The closing date for this offering was on or about December 15, 2006. Plaintiff reviewed the
transfer history for 310 loans that were supposed to be timely transferred to this trust. Only two (2)
loans were timely transferred to the trust. Thirty-five (35) other loans were not and have never been
transferred to the trust. Thirty-seven (37) additional loans were never assigned to the trust, and were
paid in full in the name of the originator (or a third party). In addition, thirty-nine (39) other loans
that were supposed to be transferred to the trust were transferred to entities other than the trust, but
not to the trust. Five (5) deeds of trust were foreclosed in the name of a party other than the trust,
without an assignment of record of the note and mortgage (deed of trust) to that party or the trust.
The remainder of the loans (192) were eventually transferred to the trust, but all such transfers
occurred between mid-2007 and the present, well beyond the three-month time period required by
the trust documents. In other words, only 2 of the 310 reviewed loans were timely transferred to
the trust, a failure rate of 99.4%.

442. The foregoing example, coupled with the public news, lawsuits and settlements
discussed above, establish that defendants failed to properly and timely transfer title to the mortgage
loans to the trusts. Moreover, they show that defendants’ failure to do so was widespread and
pervasive. In fact, the specific examples discussed above show that defendants utterly and
completely failed to properly and timely transfer title. Defendants’ failure has caused plaintiff (and
other RMBS investors) massive damages.

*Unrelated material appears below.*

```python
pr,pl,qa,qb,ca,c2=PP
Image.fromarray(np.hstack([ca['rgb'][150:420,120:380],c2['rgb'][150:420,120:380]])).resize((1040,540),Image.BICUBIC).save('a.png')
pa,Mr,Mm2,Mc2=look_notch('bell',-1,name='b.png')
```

As noted by law professor Adam Levitin of Georgetown
University Law Center on November 18, 2010, in testimony he provided to the a U.S. House
Subcommittee investigating the mortgage crisis, “[i]f the notes and mortgages were not properly
transferred to the trusts, then the mortgage-backed securities that the investors[] purchased were in
fact non-mortgaged-backed securities” (emphasis in original), and defendants’ failure “ha[d]
profound implications for [R]MBS investors” like plaintiff. Indeed, Professor Levitin noted in his
testimony that widespread failures to properly transfer title would appear to provide investors with
claims for rescission that could amount to trillions of dollars in claims.